D’altronde era l’ultima sera prima della sua partenza, e sebbene gli avesse detto che lo avrebbe accompagnato in aeroporto il giorno dopo, l’idea che l’ultima serata insieme fosse stata compromessa da quell’impegno improrogabile lo aveva davvero irritato. Ma purtroppo, come la stessa Ran gli aveva spiegato, quella gara era stata programmata da un pò dal titolare del dojo, per cui non poteva davvero farci niente.
Scosse la testa per togliersi di dosso il crescente senso di delusione che lo stava invadendo, preferendo rivolgere la sua attenzione al gruppetto intorno a lui.

 

Tokyo
Venerdì, 1:00 pm

 

Con un brivido, Ran si strinse maggiormente nella sua giacca. Quel giorno la pioggia incessante non intendeva diminuire, e solo quando entrò velocemente in casa e avvertì il calore presente provò un pò di sollievo.
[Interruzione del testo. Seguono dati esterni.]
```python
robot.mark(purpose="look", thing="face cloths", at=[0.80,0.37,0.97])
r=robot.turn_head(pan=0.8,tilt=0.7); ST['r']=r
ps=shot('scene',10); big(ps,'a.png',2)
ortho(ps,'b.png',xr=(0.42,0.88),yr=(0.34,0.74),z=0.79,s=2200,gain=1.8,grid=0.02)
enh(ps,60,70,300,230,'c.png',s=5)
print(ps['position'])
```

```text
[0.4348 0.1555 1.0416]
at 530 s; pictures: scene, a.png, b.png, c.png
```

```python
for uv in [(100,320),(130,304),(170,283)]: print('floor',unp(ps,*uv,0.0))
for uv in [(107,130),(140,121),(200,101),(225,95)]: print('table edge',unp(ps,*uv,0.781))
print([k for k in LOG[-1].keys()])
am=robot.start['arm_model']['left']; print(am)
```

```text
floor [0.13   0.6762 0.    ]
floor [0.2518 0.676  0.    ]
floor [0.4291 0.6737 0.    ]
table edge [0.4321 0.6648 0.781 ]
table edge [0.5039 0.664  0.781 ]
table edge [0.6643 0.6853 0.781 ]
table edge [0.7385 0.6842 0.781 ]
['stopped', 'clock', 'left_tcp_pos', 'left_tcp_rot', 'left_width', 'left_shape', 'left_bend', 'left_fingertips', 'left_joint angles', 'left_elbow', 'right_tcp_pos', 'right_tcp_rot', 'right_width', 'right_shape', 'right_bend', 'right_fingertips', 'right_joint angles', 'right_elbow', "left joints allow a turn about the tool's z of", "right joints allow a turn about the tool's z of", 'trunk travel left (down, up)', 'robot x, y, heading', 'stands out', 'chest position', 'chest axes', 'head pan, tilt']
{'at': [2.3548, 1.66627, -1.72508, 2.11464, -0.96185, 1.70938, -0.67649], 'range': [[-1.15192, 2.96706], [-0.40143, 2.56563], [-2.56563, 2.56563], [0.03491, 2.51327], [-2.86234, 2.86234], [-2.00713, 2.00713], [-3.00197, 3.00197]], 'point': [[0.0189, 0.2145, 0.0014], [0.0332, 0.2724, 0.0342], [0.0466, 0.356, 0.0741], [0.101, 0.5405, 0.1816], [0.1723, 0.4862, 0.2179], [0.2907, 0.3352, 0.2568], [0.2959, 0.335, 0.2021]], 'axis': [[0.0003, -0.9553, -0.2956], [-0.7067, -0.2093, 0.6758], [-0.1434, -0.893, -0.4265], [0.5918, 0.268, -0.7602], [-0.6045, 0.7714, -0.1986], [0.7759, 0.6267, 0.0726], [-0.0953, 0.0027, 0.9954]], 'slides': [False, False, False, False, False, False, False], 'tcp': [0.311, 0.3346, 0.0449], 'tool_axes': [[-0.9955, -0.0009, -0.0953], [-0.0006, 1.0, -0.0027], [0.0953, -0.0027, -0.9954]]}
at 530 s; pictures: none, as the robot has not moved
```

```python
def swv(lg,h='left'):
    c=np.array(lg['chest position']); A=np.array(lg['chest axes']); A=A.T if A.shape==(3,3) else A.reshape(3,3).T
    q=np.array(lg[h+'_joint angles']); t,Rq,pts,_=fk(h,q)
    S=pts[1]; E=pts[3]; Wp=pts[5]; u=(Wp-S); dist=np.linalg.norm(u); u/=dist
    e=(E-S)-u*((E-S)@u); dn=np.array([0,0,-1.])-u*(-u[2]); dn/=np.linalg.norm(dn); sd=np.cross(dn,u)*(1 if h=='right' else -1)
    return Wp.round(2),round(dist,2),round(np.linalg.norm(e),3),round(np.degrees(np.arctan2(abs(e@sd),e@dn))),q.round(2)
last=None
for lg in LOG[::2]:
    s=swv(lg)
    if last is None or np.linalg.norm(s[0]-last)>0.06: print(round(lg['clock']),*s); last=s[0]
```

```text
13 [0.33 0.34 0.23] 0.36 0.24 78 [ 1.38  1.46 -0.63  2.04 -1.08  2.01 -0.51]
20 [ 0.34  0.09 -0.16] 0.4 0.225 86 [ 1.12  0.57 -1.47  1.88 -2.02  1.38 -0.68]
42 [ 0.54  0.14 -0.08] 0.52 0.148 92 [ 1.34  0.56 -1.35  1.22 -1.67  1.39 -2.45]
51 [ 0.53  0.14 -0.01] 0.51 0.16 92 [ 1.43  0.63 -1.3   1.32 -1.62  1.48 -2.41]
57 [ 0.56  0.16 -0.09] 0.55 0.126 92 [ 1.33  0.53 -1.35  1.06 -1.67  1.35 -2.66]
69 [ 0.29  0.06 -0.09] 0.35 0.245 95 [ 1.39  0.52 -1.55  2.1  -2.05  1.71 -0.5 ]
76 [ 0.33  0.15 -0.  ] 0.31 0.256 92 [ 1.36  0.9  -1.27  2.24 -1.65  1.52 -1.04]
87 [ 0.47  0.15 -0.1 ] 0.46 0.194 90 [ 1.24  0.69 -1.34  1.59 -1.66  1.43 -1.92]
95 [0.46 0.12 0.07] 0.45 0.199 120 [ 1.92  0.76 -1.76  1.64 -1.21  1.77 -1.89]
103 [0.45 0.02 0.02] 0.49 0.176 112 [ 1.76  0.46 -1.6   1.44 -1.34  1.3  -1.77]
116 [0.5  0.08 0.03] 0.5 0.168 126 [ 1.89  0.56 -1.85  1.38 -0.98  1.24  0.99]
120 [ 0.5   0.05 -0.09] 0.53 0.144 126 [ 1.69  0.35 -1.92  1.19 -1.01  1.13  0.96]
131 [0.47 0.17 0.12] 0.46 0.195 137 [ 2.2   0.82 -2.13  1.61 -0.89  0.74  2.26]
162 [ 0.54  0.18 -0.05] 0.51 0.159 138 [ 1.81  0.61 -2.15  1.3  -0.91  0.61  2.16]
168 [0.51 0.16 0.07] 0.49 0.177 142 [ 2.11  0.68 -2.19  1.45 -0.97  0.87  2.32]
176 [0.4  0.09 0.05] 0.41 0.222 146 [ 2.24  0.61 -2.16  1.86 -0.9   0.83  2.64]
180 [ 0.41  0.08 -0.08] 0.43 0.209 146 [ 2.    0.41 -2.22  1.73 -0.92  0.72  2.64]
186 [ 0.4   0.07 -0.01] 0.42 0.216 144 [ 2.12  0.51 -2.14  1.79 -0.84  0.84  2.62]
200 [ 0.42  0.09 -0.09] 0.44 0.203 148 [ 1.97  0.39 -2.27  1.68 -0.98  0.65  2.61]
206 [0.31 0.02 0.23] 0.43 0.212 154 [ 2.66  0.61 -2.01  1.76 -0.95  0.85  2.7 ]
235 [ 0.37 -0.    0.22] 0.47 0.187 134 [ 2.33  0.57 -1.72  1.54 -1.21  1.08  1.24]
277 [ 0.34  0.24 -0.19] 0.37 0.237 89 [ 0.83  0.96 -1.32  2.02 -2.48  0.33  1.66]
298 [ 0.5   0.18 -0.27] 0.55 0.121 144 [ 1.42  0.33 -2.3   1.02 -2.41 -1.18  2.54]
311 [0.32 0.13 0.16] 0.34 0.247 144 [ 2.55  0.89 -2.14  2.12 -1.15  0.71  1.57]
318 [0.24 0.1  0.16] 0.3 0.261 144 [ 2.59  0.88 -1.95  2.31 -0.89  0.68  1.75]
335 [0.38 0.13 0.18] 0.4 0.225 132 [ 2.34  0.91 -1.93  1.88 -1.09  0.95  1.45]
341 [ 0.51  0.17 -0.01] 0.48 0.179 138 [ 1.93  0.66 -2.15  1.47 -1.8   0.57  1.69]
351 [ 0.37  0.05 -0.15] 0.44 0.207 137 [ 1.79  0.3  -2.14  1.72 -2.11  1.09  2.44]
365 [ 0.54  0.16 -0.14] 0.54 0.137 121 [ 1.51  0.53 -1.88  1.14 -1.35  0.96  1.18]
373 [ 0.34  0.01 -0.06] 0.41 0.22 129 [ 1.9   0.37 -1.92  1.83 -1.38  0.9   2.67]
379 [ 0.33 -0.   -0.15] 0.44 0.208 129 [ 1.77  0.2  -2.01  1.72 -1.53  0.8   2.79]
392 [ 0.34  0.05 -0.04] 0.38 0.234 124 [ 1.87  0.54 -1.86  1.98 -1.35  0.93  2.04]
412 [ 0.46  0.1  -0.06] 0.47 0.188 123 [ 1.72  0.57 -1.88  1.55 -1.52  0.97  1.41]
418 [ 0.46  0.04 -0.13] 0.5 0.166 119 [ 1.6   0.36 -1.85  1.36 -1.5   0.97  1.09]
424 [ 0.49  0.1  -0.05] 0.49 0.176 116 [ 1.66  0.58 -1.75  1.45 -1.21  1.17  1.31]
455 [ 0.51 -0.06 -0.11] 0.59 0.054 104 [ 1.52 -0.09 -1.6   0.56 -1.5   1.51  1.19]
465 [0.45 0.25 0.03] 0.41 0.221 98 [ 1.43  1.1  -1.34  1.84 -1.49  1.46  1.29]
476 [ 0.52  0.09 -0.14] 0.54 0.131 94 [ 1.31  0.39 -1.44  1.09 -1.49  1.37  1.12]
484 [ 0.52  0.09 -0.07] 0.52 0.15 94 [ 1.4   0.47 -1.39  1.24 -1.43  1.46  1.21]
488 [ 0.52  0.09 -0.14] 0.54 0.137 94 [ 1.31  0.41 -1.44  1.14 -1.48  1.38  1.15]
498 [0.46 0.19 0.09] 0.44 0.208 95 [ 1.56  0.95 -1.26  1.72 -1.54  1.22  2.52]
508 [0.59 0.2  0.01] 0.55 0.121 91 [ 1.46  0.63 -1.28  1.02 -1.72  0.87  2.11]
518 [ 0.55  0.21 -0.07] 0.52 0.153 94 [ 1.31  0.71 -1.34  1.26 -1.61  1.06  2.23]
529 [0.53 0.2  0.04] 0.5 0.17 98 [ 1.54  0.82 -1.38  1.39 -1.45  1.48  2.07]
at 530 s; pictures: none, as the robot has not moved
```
Lasciò cadere l’ombrello zuppo sul pianerottolo, e chiuse velocemente la porta.
Si guardò intorno per notare la presenza di sua madre o suo padre, ma come sempre non trovò nessuno dei due.
La prima probabilmente era ancora bloccata in studio, e il secondo in centrale.
Si trascinò stancamente verso la cucina, dove provò davvero a farsi venire la voglia di cucinarsi un pasto decente.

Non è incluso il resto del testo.